No tengo dudas de que el punto de equilibrio adecuado está en mantener una excelente información fiscal y de prestaciones, para evitar evasiones y despilfarros, y, además, saber combinar la libertad de mercado con unas referencias públicas en sectores clave (los llamados estratégicos), para tener vision sobre los costes y los precios. En el sector de la investigación farmacológica, terapéutica, materiales y tecnologías de defensa (como fundamentales), el control desde el Estado debería ser muy intenso y eficaz, promoviendo iniciativas donde falte impulso, y estando prestos a ceder el control al mando empresarial privado, cuando el riesgo o el concepto de estratégico se debilite.
Lo que es imprescindible para sostener este edificio y que no parezca voluntarista o utópico es contar con funcionarios, empleados públicos y colaboradores del Gobierno excepcionalmente eficaces e instruídos. Tienen que sostener, con conocimiento, sensibilidad y entrega esta filosofía.

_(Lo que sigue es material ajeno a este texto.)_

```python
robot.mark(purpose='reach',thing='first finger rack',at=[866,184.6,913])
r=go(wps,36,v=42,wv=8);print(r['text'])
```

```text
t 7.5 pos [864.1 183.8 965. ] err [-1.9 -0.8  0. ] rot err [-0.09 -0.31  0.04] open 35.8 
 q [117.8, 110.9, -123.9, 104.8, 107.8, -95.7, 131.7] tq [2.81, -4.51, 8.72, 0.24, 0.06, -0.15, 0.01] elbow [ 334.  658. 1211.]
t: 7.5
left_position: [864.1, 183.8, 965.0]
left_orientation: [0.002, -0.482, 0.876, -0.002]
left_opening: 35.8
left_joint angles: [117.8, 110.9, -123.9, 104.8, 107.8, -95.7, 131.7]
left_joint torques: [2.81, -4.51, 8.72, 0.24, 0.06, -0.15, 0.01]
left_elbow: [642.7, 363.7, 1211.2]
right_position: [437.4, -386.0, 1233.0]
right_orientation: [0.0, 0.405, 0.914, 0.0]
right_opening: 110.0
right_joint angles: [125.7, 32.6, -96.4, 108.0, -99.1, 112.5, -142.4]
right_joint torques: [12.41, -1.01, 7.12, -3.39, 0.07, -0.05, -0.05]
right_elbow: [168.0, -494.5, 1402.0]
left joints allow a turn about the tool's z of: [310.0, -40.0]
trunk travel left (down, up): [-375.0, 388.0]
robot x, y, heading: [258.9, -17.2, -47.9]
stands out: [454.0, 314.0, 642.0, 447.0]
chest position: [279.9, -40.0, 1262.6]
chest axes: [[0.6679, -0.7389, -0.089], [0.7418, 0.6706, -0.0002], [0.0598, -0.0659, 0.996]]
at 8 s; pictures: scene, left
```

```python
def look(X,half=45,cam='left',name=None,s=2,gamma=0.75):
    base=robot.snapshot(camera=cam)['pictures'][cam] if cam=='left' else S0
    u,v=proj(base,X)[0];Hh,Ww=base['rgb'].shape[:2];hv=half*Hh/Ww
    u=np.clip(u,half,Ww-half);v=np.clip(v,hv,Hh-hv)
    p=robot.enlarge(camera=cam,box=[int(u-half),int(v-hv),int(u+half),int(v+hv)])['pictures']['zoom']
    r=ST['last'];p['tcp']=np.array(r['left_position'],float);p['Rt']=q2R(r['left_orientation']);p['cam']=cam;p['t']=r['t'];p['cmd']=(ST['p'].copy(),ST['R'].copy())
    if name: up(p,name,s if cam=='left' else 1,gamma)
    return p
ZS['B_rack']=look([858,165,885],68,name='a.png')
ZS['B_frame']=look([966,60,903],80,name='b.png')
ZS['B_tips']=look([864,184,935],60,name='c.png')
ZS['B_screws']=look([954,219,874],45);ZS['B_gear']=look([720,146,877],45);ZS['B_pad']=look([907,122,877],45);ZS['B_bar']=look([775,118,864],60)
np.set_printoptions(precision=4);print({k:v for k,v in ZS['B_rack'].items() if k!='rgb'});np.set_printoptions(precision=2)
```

Las carencias en nuestro país, en donde triunfa el amiguismo, el nepotismo y la estupidez combinada con la supina ignorancia, adueñándose de sectores clave y, como puede demostrarse, del Gobierno y muchas instituciones, hacen que estas ideas sean de imposible práctica.
Los intentos de convertir en eficaces las empresas y organismos públicos fracasan casi sistemáticamente por la falta de idoneidad de sus dirigentes y, cuando lo son, por la precariedad de sus nombramientos; en no pocos sitios, personal de las entidades públicas o con dominio público acaba perdiendo (si lo tuvo) la mayor parte del interés, la capacidad de entrega y el rendimiento exigible, al advertir que los sistemas de control y estímulo internos están sometidos al albur de las decisiones políticas, muchas de ellas incomprensibles o mal explicadas.
Para discutir con solvencia de economía política hay que saber mucho, pero no de lo que se aprende en los libros (y ni siquiera en las Escuelas donde se imparten máster para conocer de negocios), sino en la práctica. Hay que entender de discusiones a cara de perro, de cajas B, saber mentir con cara de póker, viajar en turista y sentarse a vender lo producido sin importar el cambio horario y sin dormir, hay que fracasar un par de veces, tener amigos hasta en el infierno, vigilar de cerca a los políticos para sacar alguna tajada, saber quién sabe más y tenerlo a nuestro lado…
Para hablar de religión con solvencia, puede leerse La revancha de Dios, de Gilles Kepel y aprenderse un par de pasajes de memoria. Existen, claro, otras opciones, pero deben haber sido escritas desde la distancia dogmática.
Para conocer algo de corrupción y entender someramente qué vientos corren en todas direcciones, se puede leer a Baltasar Garzón (y hacer caso omiso de su comportamiento actual, en mi opinión, lleno de agujeros) El Fango (cuarenta años de corrupción en España) Editorial Ariel, y tratar de actualizar la información con los nuevos escándalos, de los que el panorama estará siempre bien surtido. Y si hay reparos con el personaje, sirve quizá aún mejor y más actualizado, el ensayo de Joaquin Bosch, La patria en la cartera, (Pasado y presente de la corrupción en España).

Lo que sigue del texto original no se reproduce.